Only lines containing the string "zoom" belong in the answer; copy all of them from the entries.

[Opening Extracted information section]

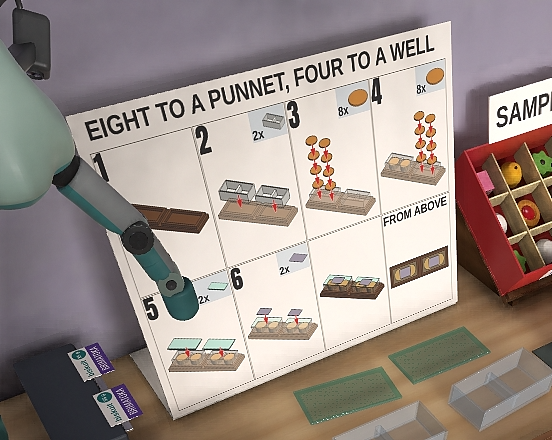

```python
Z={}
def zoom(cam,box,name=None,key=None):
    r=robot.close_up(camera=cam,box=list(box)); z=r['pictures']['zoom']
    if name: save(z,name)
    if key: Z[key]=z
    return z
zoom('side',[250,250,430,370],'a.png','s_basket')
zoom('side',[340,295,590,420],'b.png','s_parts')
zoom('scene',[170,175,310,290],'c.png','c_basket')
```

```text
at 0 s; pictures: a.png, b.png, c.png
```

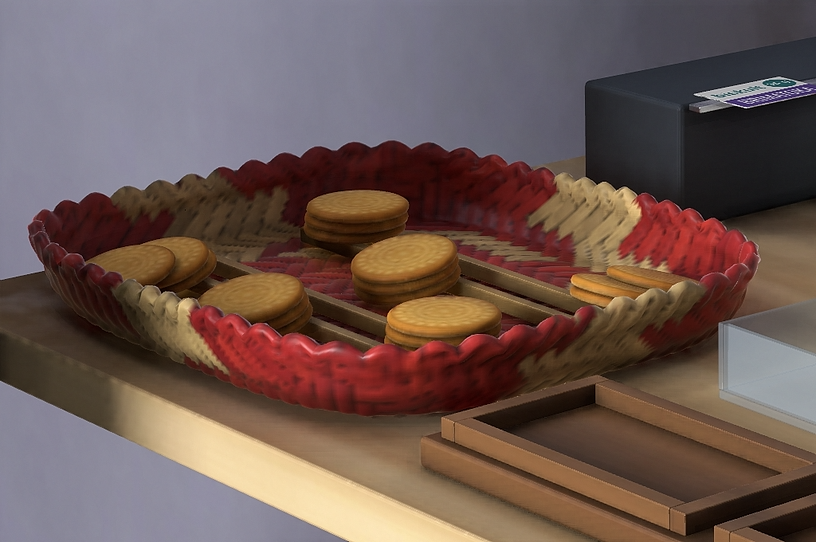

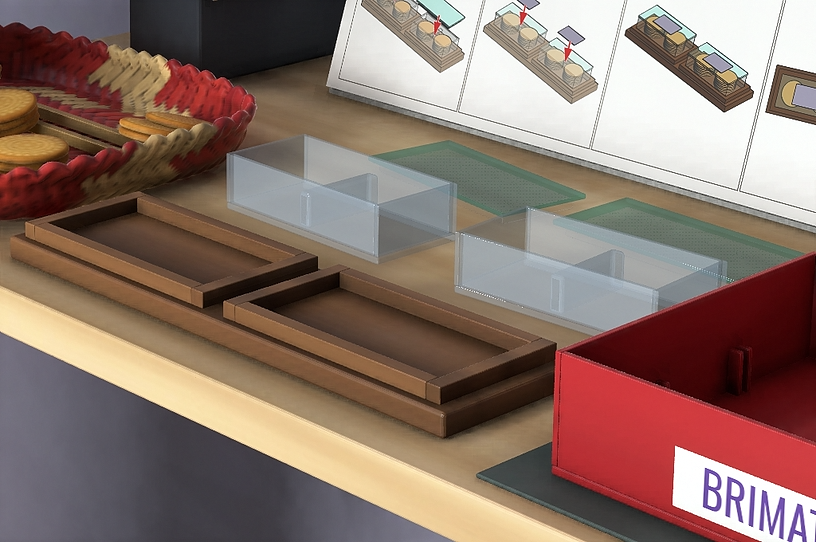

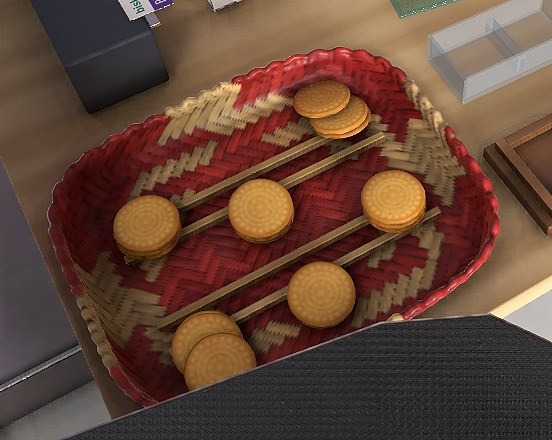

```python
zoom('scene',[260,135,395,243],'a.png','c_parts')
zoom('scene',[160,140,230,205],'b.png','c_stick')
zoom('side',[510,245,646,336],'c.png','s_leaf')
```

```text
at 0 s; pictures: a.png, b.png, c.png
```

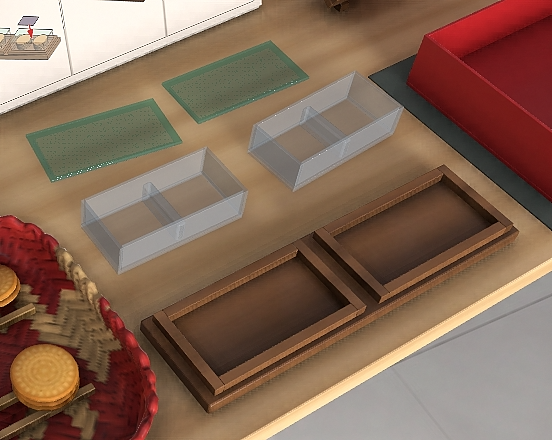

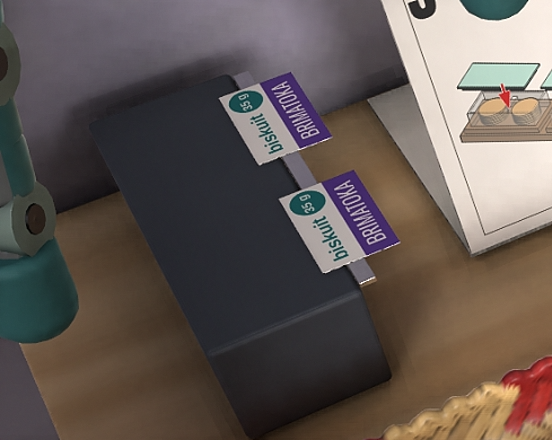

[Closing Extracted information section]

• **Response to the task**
def zoom(cam,box,name=None,key=None):
    r=robot.close_up(camera=cam,box=list(box)); z=r['pictures']['zoom']
zoom('side',[250,250,430,370],'a.png','s_basket')
zoom('side',[340,295,590,420],'b.png','s_parts')
zoom('scene',[170,175,310,290],'c.png','c_basket')
zoom('scene',[260,135,395,243],'a.png','c_parts')
zoom('scene',[160,140,230,205],'b.png','c_stick')
zoom('side',[510,245,646,336],'c.png','s_leaf')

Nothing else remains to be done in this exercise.